Arrestations à Annaba, procès à Ouargla

Depuis la mort d’Othmane al-Acimi, chef présumé de Jund al-Khilafa en mai 2015, les combattants de l’EI gardent le plus grand secret autour de l’identité de leur nouveau chef. 

« Sadek Hebbach, alias Abou Doujana, tué le 13 octobre dernier par l’armée algérienne dans la région de Skikda [considérée comme un des maquis les plus importants du pays], présenté parfois comme le nouveau leader, n’était en réalité qu’un des chefs de la région centre », précise notre source.

Selon le quotidien El Khabar, deux hommes, la quarantaine, arrêtés le 18 octobre, ont été placées en détention préventive pour « participation à un réseau de recrutement pour des organisations terroristes » en Algérie.

Ils étaient mandatés par Jund al-Khilafa pour recruter sur la zone d’Annaba (à l’est) des hommes et des femmes capables de combattre en Algérie ou dans trois pays précis : la Tunisie, la Syrie et l’Irak.

Un des deux hommes avait déjà été condamné entre 2010 et 2015 pour des « affaires de terrorisme » et était « étroitement surveillé ».

Lorsque les autorités ont perquisitionné leur domicile, où ils ont été arrêtés, elles ont trouvé du matériel de télécommunication, de nombreux appareils électroniques et documents de propagande pour le recrutement. 

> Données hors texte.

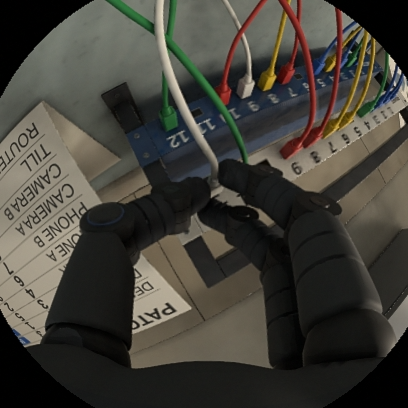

« Leurs contacts sur les réseaux sociaux ont été retrouvés sur leurs téléphone. Parmi eux figurent des chefs de groupes terroristes en Tunisie, en Irak et en Syrie, dont des Algériens qui se trouvent déjà en Tunisie et en Syrie. Leurs contacts via internet laissent aussi deviner qu’ils étaient en lien avec l’ancien et le nouveau commandement de Jund el-Khilafa », précise le quotidien.

A Ouargla, dans le Sahara algérien, quatre suspects ont également présentés devant le tribunal : ils sont accusés d’avoir voulu recruter des combattants.